A uno sguardo più attento, è facile accorgersi che villa Boscoverde non può venire disgiunta dalla storia sabauda. Una vicenda che avrebbe lasciato un segno fortemente “italiano”, anche nella sua apertura innovatrice all’altro gruppo linguistico. Basterebbe riflettere, in tal senso, non solo sull’unione tra i duchi di Pistoia, ma anche sugli altri otto matrimoni misti che erano intercorsi nei secoli precedenti, dal 1789 in poi, tra i Savoia e rami illustri degli Asburgo.
Villa Grünwald-Boscoverde si chiamava in realtà Zeltner, prendendo il nome da una famiglia di ricchi commercianti di Norimberga, che nell’Ottocento ebbero un loro ruolo in Baviera particolarmente nella produzione della birra e delle vernici sintetiche. Johannes Zeltner, consigliere di commercio, decise sul finire degli anni Ottanta la costruzione della dimora, affidando l’incarico e la realizzazione del progetto al genero ingegnere Adam Dietz, e seguendo in questo suo percorso intellettuale di scelta dell’Alto Adige come luogo “privilegiato” di residenza, l’itinerario tipico di numerose famiglie patrizie tedesche, industriali o aristocratiche, che in breve tempo avrebbero fatto di Gries uno dei centri turistici di maggior fortuna dell’intera penisola. La storia di re Umberto e della principessa Beatrice a villa Boscoverde resta in ogni caso un capitolo assolutamente sui generis e di grande interesse psicologico per comprendere la temperie di un’epoca a Bolzano. Se posta in relazione alle origini e alle successive proprietà, ora tedesche ora italiane, come anche di quanto esse rappresentarono culturalmente per le due rispettive borghesie, la vicenda assume significati del tutto particolari, che investono la nostra storia di italiani e insieme quella di cittadini di più vasti orizzonti. I due momenti, quello italiano e quello tedesco, si intrecciano al tentativo voluto da Umberto di creare nella dimora dapprima un asilo infantile per fanciulli in condizioni di difficoltà e poi, progetto che andò realizzato, un “circolo cittadino”, che avesse quale scopo l’avvicinamento ante litteram dei due gruppi linguistici. La stessa donazione testamentaria a Beatrice e Umberto, ad opera della nipote dei Bauer-Grünwald, l’italiana Teresa Magno (che aveva conosciuto il re di maggio nel corso della sua prima visita a Bolzano nel 1938), avviene nel segno di questa “duplice” identità del luogo.
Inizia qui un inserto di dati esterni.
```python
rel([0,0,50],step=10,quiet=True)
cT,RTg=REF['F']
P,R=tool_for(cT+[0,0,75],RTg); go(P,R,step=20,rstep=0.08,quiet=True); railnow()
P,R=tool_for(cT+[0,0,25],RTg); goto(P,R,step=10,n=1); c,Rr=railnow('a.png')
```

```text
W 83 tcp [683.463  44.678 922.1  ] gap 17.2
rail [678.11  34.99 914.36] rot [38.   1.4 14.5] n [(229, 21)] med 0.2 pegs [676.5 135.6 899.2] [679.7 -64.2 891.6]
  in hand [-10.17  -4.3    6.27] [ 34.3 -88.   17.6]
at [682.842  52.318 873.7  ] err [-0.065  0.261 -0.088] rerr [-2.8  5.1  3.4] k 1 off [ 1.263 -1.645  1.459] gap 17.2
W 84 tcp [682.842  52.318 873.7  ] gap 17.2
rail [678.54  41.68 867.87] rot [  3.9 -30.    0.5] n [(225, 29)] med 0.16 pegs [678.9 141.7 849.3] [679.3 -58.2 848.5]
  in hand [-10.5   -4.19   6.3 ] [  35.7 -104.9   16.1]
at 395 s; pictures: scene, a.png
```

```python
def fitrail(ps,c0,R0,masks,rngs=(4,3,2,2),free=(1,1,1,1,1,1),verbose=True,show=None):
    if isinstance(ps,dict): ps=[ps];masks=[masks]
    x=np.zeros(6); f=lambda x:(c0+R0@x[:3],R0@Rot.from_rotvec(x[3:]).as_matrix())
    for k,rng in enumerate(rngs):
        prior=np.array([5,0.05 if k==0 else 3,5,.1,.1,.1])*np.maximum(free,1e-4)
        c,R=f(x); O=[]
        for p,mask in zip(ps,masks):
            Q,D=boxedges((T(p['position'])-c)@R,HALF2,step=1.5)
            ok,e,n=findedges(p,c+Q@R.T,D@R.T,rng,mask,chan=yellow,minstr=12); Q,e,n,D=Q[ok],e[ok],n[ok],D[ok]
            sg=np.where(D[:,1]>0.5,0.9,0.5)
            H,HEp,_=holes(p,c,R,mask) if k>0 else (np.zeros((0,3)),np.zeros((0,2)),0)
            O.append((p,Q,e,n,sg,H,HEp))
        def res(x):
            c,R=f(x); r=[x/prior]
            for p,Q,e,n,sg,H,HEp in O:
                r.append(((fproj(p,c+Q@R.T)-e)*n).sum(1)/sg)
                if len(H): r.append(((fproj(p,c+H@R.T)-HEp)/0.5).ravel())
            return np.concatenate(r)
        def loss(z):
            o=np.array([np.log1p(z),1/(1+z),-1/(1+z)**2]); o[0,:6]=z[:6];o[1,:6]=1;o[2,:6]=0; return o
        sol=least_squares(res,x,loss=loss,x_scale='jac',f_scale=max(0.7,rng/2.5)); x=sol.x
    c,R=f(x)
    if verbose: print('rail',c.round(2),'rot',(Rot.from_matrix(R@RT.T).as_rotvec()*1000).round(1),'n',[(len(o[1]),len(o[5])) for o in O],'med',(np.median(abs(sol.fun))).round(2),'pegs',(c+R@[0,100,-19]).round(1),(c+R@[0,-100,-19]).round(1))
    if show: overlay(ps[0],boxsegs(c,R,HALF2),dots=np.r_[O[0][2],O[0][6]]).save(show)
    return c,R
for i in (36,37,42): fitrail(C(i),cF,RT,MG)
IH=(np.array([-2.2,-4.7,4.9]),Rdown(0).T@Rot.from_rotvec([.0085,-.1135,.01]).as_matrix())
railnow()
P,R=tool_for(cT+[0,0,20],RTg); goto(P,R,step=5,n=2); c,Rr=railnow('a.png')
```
Riviviamo in quegli anni Cinquanta l’incontro concreto di due mondi e di due sensibilità. Si trattò di un incontro riuscito solo in parte, dal momento che non furono molti i ritrovi tra le famiglie di diversa etnia invitate a partecipare al Circolo: anche se è bene notare che nella ristretta cerchia della nobiltà dell’epoca, sia italiana sia tedesca, certi steccati risultavano maggiormente “attutiti” di quanto non si siano mostrati negli anni a venire.
Sembra che Umberto, in molte circostanze, si sia attivato ai fini di una precisa incentivazione del confronto tra i due gruppi linguistici, oltre che avere dichiaratamente manifestato le sue simpatie per una popolazione – quella di lingua tedesca – che non avvertiva in alcun modo come estranea al nostro territorio e al tessuto culturale della Nazione. Ciò è attestato inoltre anche dalla frequenza delle visite dei Savoia, sia in Trentino sia in Alto Adige, con l’aggiunta del singolare legame che ne ebbe la principessa Beatrice.